As consumers suffer losses and politicians fear a backlash, regulators are under increasing pressure to ensure – however belatedly – that market rules are followed. Watchdogs such as SEC boss Gary Gensler have plenty of feathered and quackery targets, but pretend they’re not ducks: bank-like lending products that aren’t subject to scrutiny. banking, digital dollar substitutes that are not backed by dollars, trading platforms that are not registered exchanges, and investment tokens that say they are not securities.
Coinbase may struggle to escape more scrutiny as a result. Even without prejudging the outcome of this specific case, Coinbase’s IPO filing already makes clear that the potential for classification of crypto assets as securities carries a “high degree of uncertainty” and that its own efforts to assess the risk of an individual the fact that the token is considered a security does not mean that regulators will agree. When the SEC filed a lawsuit alleging Ripple was a security in 2020, Coinbase appeared to get ahead of the issue by suspending the token from its platform.
We know the SEC’s view on a handful of other tokens it believes meet the definition of a security — including XYO, Power Ledger, and Flexa’s AMP — because the watchdog aired after a former Coinbase employee was arrested for allegedly trading them using insider information. Embarrassingly, the unusual trades were first spotted and made public by a Twitter user. What Coinbase champions as a “rigorous due diligence process” that protects consumers and securities off the platform is described by the SEC as doing neither.
This is generally not existential or fatal for crypto platforms.
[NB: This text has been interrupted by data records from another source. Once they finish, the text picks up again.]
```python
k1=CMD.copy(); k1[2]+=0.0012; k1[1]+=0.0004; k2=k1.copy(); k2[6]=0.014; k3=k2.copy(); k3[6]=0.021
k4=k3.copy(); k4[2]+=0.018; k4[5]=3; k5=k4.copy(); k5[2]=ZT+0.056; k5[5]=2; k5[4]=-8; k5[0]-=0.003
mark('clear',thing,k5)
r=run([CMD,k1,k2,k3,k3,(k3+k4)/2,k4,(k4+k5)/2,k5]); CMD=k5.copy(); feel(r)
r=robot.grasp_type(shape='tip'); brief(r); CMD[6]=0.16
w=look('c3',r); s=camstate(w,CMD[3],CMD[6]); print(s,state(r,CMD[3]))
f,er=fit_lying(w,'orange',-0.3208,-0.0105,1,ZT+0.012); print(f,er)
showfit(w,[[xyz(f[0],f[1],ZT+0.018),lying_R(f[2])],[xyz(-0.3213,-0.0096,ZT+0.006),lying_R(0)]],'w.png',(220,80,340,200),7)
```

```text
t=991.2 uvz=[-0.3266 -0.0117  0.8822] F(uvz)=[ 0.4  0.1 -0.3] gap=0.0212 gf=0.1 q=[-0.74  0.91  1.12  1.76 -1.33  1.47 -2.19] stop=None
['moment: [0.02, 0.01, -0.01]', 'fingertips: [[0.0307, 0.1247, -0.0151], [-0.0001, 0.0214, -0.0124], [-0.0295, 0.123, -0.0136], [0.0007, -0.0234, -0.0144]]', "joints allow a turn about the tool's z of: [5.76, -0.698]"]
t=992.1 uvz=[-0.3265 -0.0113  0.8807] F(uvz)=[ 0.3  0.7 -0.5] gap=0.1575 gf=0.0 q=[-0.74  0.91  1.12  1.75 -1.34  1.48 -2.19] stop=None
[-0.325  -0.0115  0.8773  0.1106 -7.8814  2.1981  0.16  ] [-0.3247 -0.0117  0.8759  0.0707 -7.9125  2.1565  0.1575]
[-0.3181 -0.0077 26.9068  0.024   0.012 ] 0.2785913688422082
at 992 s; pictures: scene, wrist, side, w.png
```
When the SEC sued rival Poloniex last year for operating an unregistered exchange, the settlement was just $10.4 million; Coinbase, with revenue of $7.4 billion in 2021, could pay that kind of fine in no time.
But if the review leads to Coinbase being more humiliated or regulated – the fact that it is not a registered exchange or broker has publicly angered Gensler – it will threaten its business model of extracting big profits. of millions of punters looking to get rich in crypto. Transaction fees starting at 0.5% and a relative lack of red tape helped Coinbase rank at a frothy $87 billion valuation last year, based on profit hopes rather than mere talk. utopian of an “Internet of value”. Its growth promises involved listing more tokens, hiring more people, and rolling out new products. These are all under threat – so much so that funds controlled by techno-optimist Cathie Wood just dumped Coinbase stocks for the first time this year.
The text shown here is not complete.